Department of Health Psychology, University of Missouri, Columbia, Missouri, USA.
Department of Neurology, University of Texas - Austin, Austin, Texas, USA.
Dement Geriatr Cogn Disord. 2021;50(3):231-236. doi: 10.1159/000516413. Epub 2021 Jun 29.
Our understanding of Alzheimer's disease may be improved by harmonizing data from large cohort studies of older adults. Differences in the way clinical conditions, like mild cognitive impairment (MCI), are diagnosed may lead to variability among participants that share the same diagnostic label. This variability presents a challenge for cohort harmonization and may lead to inconsistency in research findings. Little research to date has explored the equivalence of the diagnostic label of MCI across 2 of the largest and most influential cohort studies in the USA: the National Alzheimer's Coordinating Center (NACC) and the Alzheimer's Disease Neuroimaging Initiative (ADNI).
Participants with MCI due to presumed Alzheimer's disease from the NACC Uniform Data Set (n = 789) and ADNI (n = 131) were compared on demographic, psychological, and functional variables, as well as on an abbreviated neuropsychological battery common to the 2 data sets.
Though similar in terms of age, education, and functional status, the NACC sample was more diverse (17.4% non-White participants vs. 7.6% in ADNI; χ2 = 7.923, p = 0.005) and tended to perform worse on some cognitive tests. In particular, participants diagnosed with MCI in NACC were more likely to have clinically significant impairments on language measures (26.36-31.18%) than MCI participants in ADNI (16.03-19.85%).

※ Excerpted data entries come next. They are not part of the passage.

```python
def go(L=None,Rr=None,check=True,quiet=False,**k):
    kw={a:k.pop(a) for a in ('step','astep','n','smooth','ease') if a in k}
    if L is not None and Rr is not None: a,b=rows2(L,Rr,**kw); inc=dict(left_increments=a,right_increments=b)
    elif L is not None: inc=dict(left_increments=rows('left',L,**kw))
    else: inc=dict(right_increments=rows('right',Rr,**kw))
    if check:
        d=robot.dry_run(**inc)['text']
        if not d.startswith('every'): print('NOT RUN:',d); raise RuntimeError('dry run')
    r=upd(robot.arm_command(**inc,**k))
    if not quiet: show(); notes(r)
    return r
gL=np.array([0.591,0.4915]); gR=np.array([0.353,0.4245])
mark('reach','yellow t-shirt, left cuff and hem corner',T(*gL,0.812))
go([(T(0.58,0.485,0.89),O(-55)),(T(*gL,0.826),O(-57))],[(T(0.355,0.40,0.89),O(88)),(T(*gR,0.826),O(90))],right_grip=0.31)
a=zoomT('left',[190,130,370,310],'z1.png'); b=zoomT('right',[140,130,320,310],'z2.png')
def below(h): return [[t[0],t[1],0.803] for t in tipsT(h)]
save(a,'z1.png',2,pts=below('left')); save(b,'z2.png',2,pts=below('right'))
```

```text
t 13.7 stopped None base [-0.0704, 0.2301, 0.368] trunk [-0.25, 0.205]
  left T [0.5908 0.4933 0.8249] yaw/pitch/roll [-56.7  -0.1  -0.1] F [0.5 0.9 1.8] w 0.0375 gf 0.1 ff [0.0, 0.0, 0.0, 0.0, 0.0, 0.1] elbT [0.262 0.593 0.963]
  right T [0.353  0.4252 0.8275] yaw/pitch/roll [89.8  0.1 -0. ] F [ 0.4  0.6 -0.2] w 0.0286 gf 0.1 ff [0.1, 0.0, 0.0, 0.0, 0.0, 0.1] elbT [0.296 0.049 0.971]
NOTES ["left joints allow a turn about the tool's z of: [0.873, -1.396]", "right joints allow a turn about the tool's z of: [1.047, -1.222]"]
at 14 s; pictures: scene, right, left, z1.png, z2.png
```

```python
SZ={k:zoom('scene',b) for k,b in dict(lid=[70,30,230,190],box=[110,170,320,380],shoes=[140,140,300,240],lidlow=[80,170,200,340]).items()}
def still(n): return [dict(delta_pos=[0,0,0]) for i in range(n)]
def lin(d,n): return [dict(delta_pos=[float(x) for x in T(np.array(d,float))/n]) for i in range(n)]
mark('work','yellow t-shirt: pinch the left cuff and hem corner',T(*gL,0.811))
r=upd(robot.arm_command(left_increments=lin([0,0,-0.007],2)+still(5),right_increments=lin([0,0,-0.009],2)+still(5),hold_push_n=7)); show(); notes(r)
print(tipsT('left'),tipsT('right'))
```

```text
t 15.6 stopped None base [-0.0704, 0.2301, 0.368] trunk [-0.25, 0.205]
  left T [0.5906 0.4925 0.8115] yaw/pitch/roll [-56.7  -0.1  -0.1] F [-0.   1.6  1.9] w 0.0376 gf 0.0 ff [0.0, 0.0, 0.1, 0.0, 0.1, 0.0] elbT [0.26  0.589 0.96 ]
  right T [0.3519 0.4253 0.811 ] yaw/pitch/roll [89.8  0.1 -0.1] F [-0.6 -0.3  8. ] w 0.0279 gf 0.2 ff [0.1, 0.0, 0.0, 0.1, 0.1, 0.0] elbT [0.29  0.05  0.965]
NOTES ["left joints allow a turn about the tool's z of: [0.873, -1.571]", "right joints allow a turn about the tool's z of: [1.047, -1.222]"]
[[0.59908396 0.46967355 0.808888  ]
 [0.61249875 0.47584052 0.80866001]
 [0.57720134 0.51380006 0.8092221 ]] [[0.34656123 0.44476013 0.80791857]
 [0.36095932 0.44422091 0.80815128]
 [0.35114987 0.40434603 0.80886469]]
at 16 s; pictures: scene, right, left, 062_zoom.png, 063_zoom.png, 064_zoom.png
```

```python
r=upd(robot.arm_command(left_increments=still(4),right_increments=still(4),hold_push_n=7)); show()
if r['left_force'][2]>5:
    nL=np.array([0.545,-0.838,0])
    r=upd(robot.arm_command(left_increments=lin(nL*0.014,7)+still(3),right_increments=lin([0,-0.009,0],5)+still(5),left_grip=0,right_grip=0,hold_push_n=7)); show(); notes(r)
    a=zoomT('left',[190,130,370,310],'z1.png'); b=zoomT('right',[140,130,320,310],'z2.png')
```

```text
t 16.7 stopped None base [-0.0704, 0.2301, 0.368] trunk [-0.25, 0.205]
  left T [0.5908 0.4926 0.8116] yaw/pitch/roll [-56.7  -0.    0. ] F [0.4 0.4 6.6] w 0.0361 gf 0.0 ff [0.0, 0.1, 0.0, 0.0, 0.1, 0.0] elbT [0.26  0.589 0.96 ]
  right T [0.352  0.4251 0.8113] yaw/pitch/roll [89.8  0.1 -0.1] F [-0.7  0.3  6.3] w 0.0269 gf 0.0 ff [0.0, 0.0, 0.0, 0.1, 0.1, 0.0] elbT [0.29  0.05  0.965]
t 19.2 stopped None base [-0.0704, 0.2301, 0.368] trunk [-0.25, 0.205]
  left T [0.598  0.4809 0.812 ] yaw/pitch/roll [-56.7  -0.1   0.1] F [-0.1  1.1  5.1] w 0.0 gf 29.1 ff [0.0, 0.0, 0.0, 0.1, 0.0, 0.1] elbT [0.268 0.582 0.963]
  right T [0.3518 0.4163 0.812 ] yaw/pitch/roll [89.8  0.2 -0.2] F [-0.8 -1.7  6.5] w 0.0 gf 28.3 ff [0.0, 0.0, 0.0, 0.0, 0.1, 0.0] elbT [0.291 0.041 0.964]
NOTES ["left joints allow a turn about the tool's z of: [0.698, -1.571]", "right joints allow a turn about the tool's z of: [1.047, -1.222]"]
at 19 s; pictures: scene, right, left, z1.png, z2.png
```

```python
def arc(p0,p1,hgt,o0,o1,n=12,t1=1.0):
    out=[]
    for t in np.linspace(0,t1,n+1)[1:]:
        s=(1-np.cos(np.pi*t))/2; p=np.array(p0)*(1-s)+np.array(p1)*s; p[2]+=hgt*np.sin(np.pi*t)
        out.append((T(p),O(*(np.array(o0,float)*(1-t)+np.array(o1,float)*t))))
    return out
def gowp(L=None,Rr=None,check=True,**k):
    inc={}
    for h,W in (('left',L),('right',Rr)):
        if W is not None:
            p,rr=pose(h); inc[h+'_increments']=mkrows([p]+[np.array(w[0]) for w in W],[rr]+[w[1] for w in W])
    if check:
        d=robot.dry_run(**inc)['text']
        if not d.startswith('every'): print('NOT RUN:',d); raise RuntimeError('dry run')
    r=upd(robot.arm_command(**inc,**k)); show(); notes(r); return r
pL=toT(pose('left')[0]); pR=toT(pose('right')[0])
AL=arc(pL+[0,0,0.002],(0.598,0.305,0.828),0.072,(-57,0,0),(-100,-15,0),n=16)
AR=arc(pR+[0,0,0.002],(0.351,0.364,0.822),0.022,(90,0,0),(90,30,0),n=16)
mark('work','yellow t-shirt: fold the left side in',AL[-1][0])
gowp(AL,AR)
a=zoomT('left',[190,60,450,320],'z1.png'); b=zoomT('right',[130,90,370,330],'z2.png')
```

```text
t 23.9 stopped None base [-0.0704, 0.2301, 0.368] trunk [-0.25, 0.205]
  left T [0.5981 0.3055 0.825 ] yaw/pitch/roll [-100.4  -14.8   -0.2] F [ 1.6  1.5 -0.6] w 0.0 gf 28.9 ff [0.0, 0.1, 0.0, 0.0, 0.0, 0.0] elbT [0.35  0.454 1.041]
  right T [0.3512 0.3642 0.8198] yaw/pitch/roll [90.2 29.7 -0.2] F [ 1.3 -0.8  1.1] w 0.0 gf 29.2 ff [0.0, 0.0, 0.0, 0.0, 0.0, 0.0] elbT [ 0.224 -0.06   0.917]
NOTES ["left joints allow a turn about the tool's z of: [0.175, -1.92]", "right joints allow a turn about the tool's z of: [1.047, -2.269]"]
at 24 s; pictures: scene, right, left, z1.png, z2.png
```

The current findings suggest important differences in cognitive performances between 2 large MCI cohorts, likely reflective of differences in diagnostic criteria used in these 2 studies, as well as differences in sample compositions. Such diagnostic heterogeneity may make harmonizing data across these cohorts challenging. However, application of shared psychometric criteria across studies may lead to closer equivalence of MCI groups. Such approaches could pave the way for cohort harmonization and enable "big data" analytic approaches to understanding Alzhei-mer's to be developed.
通过协调老年人大型队列研究的数据,我们对阿尔茨海默病的认识可能会得到提高。轻度认知障碍(MCI)等临床病症的诊断方式的差异可能导致具有相同诊断标签的参与者之间存在差异。这种变异性给队列协调带来了挑战,并可能导致研究结果不一致。迄今为止,很少有研究探讨美国最大和最有影响力的两项队列研究(国家阿尔茨海默病协调中心[NACC]和阿尔茨海默病神经影像学倡议[ADNI])中 MCI 诊断标签的等效性。
将 NACC 统一数据集(n = 789)和 ADNI(n = 131)中因疑似阿尔茨海默病而患有 MCI 的参与者在人口统计学、心理学和功能变量方面进行比较,以及在两个数据集共有的简短神经心理学测试中进行比较。
尽管 NACC 样本在年龄、教育和功能状态方面相似,但更具多样性(17.4%的非白人参与者,而 ADNI 为 7.6%;χ2 = 7.923,p = 0.005),并且在某些认知测试中表现更差。特别是,在 NACC 中诊断为 MCI 的参与者在语言测试中(26.36-31.18%)更有可能出现临床显著的损伤,而 ADNI 中的 MCI 参与者(16.03-19.85%)则较少。
目前的研究结果表明,两个大型 MCI 队列之间的认知表现存在重要差异,这可能反映了这两项研究中使用的诊断标准以及样本组成的差异。这种诊断异质性可能使这些队列的数据协调具有挑战性。然而,在研究中应用共同的心理测量标准可能会使 MCI 组更加等效。这些方法可以为队列协调铺平道路,并使理解阿尔茨海默病的“大数据”分析方法得以发展。